A cosmopolitan gathering of horses from seven different countries will contest the $US10 million ($A10.83 million) Emirates Dubai World Cup at Meydan.
A maximum 16-runner field has assembled for one of the most open events in the 19-year history of the world's richest race.
Ruler Of The World, trained in Ireland by Aidan O'Brien, vies for favouritism in Saturday's 2000-metre contest with Hong Kong runners Military Attack and Akeed Mofeed.
Local hopes centre around three horses owned by Dubai's ruler Sheikh Mohammed bin Rashid Al-Maktoum.
The sheikh's Godolphin enterprise is represented by Vancouverite and Cat O'Mountain, from Charlie Appleby's stable, and African Story.
The latter is trained by Saeed Bin Suroor, who saddles a second runner in Prince Bishop. Bin Suroor has won the Dubai World Cup five times, most recently with Moon Ballad in 2002.
"I feel good about our chances," Bin Suroor said. "My horses have trained well in the build-up to the race. I expect both of them to be prominent in the early stages and they can both accelerate."
British hopes rest with Red Cadeaux, Hillstar, Side Glance and Mukhadram, who is owned by Sheikh Mohammed's brother, Sheikh Hamdan. Red Cadeaux and Side Glance finished second and fourth respectively in last year's race behind Anilam Kingdom.
"Red Cadeaux likes the warm weather here in Dubai," trainer Ed Dunlop said.

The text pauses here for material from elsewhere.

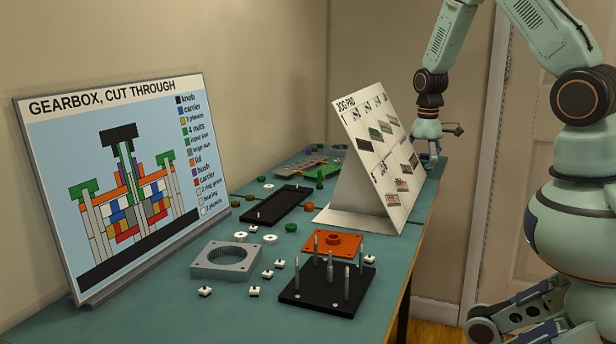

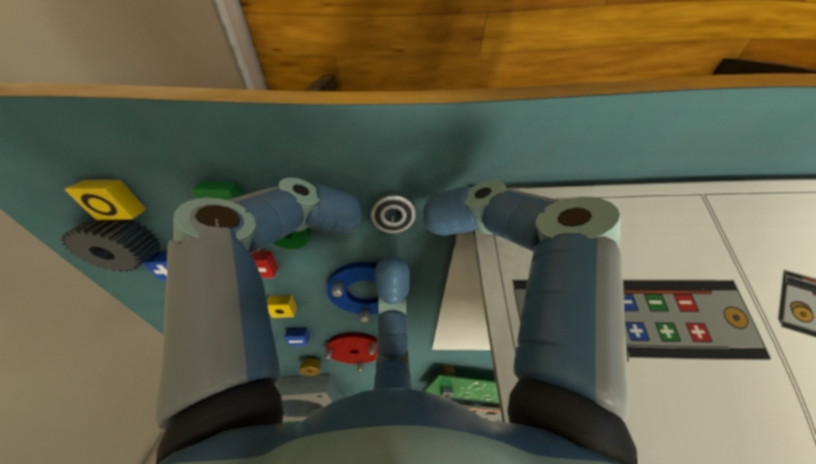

"It looks like anyone's race and if you offered me second place again, I would take it."
Hong Kong's record is poor but John Moore, the Australian who trains in Hong Kong, believes Military Attack has what it takes.
"I was delighted when my horse ended up in stall eight (at Wednesday's Post Position draw)," Moore said.
"He is tactically versatile so we can wait and see how the race unfolds around us before we make our move."
Japan fields a pair of runners in Hokko Tarumae and Belshazzar, the latter winner of the prestigious Japan Cup Dirt in December.
Belshazzar's trainer, Kunihide Matsuda, was delighted to get stall two. "It will be a victory draw for us," Matsuda said.
Completing the cast are Ron The Greek, representing Saudi Arabia, and Shanshaawes, from South Africa. Yet despite the international flavour, there is no United States-trained runner for the first time since the World Cup was inaugurated in 1996.
The synthetic racing surface installed at Meydan has seen US dominance - established when the event was run on dirt - wane considerably since the racecourse laid down a Tapeta surface four years ago.
And Australia, another prominent racing nation, has no representative at all.